200 sayfalık kitap, CHP Genel Başkanı Bülent Ecevit'in 1976 yılı bütçesiyle ilgili olarak Meclis'te yaptığı konuşmadan oluşuyor.
Ecevit'in o konuşmasının önemi, sadece siyasi tarihimizin ya da çok partili demokratik dönemin en güzel, en kapsamlı bütçe eleştirilerinden biri olmasından kaynaklanmıyor, ayrıca tarihe de ışık tutuyor.
Önce o dönemi kısaca hatırlatalım: Ecevit liderliğindeki CHP, 1973 seçimlerinden, 1950'den bu yana ilk kez birinci parti çıktı. 14 Ekim 1973'te yapılan o seçimlerde bir ilk daha yaşandı: Necmettin Erbakan liderliğindeki Milli Selamet Partisi (MSP), Meclis'te üçüncü büyük gruba sahip oldu. Uzun pazarlıklardan sonra CHPMSP koalisyonu kuruldu. "Tarihi uzlaşma" diye nitelenen o hükümet Kıbrıs Barış Harekâtı'nı gerçekleştirdi ama hemen sonrasında dağıldı. Sadi Irmak'ın güvenoyu alamayan partilerüstü hükümetiyle geçen 4.5 aylık boşluktan sonra Adalet Partisi lideri Süleyman Demirel'in başbakanlığında dört partili (AP, MSP, MHP ve Cumhuriyetçi Güven Partisi) koalisyon işbaşına geldi. Ecevit işte muhteşem konuşmasında tarihe "Birinci Milliyetçi Cephe Hükümeti" diye geçen o koalisyonun ilk yılını değerlendirdi. Eğitimden sosyal politikalara, Avrupa Ekonomik Topluluğu'yla ilişkilerden dış politikaya, tarımdan -elbette- ekonominin durumuna kadar.

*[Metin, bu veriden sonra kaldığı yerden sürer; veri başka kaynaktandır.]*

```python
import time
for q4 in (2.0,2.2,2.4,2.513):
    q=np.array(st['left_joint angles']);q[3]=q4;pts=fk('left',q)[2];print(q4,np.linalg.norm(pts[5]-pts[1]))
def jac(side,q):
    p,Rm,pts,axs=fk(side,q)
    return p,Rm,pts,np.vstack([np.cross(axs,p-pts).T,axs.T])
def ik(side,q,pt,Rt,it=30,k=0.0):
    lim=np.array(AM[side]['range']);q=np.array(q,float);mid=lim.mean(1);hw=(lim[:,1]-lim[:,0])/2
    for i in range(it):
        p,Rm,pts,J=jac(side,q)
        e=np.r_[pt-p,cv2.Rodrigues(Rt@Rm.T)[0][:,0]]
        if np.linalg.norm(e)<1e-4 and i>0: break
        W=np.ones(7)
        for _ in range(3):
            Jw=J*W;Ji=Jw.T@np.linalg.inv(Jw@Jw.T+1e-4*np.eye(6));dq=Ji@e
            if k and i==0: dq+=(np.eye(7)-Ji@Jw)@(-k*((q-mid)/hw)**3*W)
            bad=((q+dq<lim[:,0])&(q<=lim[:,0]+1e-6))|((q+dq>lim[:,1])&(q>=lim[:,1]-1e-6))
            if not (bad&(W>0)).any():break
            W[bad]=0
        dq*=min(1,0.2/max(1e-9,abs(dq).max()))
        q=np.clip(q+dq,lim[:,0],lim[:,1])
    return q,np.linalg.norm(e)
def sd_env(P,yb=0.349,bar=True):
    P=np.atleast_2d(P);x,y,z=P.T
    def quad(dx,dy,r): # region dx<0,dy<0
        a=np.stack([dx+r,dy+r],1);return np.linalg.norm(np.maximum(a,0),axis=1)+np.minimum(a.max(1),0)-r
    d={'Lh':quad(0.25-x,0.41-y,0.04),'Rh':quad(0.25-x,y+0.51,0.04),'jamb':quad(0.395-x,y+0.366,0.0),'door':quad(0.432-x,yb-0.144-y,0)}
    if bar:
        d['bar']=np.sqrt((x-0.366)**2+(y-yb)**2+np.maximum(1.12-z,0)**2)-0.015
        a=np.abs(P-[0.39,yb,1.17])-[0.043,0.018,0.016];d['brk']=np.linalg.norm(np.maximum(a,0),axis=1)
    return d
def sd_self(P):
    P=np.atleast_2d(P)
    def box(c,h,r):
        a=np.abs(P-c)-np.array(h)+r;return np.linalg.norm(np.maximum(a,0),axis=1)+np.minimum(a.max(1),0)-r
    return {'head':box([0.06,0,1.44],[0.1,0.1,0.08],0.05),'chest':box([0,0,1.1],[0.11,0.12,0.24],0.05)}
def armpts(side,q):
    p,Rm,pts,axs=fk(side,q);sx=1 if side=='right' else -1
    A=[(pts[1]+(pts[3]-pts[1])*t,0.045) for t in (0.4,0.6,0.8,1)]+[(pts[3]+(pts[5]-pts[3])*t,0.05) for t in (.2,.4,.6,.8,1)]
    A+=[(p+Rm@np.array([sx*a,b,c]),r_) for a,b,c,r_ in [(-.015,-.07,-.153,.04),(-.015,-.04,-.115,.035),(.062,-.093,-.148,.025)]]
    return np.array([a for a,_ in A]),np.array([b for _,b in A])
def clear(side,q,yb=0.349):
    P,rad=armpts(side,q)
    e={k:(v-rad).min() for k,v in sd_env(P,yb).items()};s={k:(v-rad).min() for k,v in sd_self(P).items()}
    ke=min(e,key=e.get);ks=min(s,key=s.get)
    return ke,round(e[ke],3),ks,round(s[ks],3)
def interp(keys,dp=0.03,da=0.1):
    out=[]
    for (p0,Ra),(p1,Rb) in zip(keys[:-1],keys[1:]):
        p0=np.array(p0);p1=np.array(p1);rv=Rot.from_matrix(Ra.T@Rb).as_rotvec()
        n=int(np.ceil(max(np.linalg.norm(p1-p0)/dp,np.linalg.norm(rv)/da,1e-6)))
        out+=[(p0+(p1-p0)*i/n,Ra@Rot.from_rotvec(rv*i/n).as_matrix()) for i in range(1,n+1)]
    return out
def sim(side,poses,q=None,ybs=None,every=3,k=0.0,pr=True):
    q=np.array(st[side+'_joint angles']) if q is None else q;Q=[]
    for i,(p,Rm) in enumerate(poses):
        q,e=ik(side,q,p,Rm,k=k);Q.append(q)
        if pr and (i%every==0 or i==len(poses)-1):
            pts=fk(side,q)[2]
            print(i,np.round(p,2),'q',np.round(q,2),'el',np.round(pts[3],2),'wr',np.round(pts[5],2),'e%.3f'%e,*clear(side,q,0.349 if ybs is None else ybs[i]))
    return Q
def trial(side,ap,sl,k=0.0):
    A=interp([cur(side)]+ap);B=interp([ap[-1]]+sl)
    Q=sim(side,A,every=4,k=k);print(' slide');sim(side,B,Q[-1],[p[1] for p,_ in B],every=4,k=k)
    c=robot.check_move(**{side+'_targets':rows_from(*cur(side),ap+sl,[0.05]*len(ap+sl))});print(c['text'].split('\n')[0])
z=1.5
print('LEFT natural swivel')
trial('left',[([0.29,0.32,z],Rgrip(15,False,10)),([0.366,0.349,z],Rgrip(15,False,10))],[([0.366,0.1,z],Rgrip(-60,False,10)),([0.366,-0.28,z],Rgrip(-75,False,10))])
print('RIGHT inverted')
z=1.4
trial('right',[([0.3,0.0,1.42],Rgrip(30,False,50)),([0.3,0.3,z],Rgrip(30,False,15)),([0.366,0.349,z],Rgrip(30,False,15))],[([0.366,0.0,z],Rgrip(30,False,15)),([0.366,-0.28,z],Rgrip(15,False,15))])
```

1970'lerin ortasında Türkiye

Ancak konuşmanın en önemli bölümünü en sona sakladı. Ecevit'in "Siyasal bunalım, çok şükür, henüz bir rejim bunalımına dönüşmedi; inşallah dönüşmeyecek de..." diye başladığı bu bölümden birkaç paragraf aktaralım:
" Ama ciddi olarak siyasal bunalım var ve gitgide ağırlaşıyor. Bunun belirtileri ortada... Türkiye'de can güvenliği kalmadı. Üniversiteli gençler için kalmadı; liseli, ortaokullu çocuklar için kalmadı; fabrikada işçi için kalmadı; yurtta yatan öğrenci için kalmadı. Sahte komandolar sokaklarda makineli tüfeklerle gençleri tararken, yavrusuyla tesadüfen o sokaktan geçen ana için, o ananın kucağındaki çocuk için can güvenliği kalmadı ülkemizde. Ayrı mezhepten yurttaşlarımızın yan yana yaşadığı yörelerde can güvenliği kalmadı. Çıkarılan olaylar için, özellikle o yöreler seçilmekte..."
"Şiddet eylemleri yüzünden veya şiddet eylemlerini bahane gibi, gerekçe gibi kullanarak, demokratik rejimi değiştirmek, aslında şiddete boyun eğmektir; şiddeti başarılı kılmaktır, şiddete hak etmediği, layık olmadığı bir zaferi kazandırmaktır." "Türkiye'de solu şiddet eylemine itmek için kışkırtıcı ajanlar kullanıldığını ben yıllarca söyledim. Sonunda sıkıyönetim mahkemeleri bunu kanıtları ile, belgeleri ile doğruladı. Onu bırakın, şimdilerde, son bir yıl içinde, yer yer duvarlara orak-çekiç resmi çizenlerin kimler olduğu belli. Bunlardan bazısı suçüstü yakalandılar. MHP'li, Ülkü Ocaklı gençler. Geçen gün MHP İzmir il binasının merdiven altında orak-çekiçli broşürler bulundu."
" Bunların olup bittiği bir ülkede banka soygunlarını gerçekte kimler yapıyor veya yaptırıyor; bir cenaze almak için üniversiteye giden gençlerin arasında birdenbire belirip havaya iki el ateş açan, polisle gençleri birbirine düşürdükten sonra yok oluveren kimseler solcu mudur, sağcı mıdır, değil midir? Çünkü bir kez devlet kışkırtıcı ajan kullanmaya başladı mı, kendisi de bu işin içinden çıkamaz.
" NATO üyesi ülkelerde yuvalanan "Gladio" gizli servisi ya da yeraltı örgütünün, 1990'ların başında İtalya'da ortaya çıkarıldığı söylenir. Dönemin Başbakanı Giulio Andreotti'nin 3 Ağustos 1990'da Senato'da "Evet, NATO üyelerinde Sovyet işgali halinde cephe gerisinde direnişi örgütleyecek gizli yapılar kuruldu" itirafıyla.
Oysa Ecevit'in 1976 başındaki bu konuşması, İtalya'dan 14 yıl önce "Türkiye'yi karıştıran bir gizli güç"le ilgili mesajlar veriyor. O örgütün adını da 1974'te kamuoyuna duyurmuştu zaten: "Kontrgerilla".
Evet, Türkiye, Gladio'nun varlığını -el yordamıyla da olsa- ilk belirleyen ama ne yazık ki tasfiyede en sona kalan ülke oldu.
Ecevit'in 1976 yılı bütçe konuşması bir günde özetlenemeyecek kadar önemli. Yarın devam edeceğiz.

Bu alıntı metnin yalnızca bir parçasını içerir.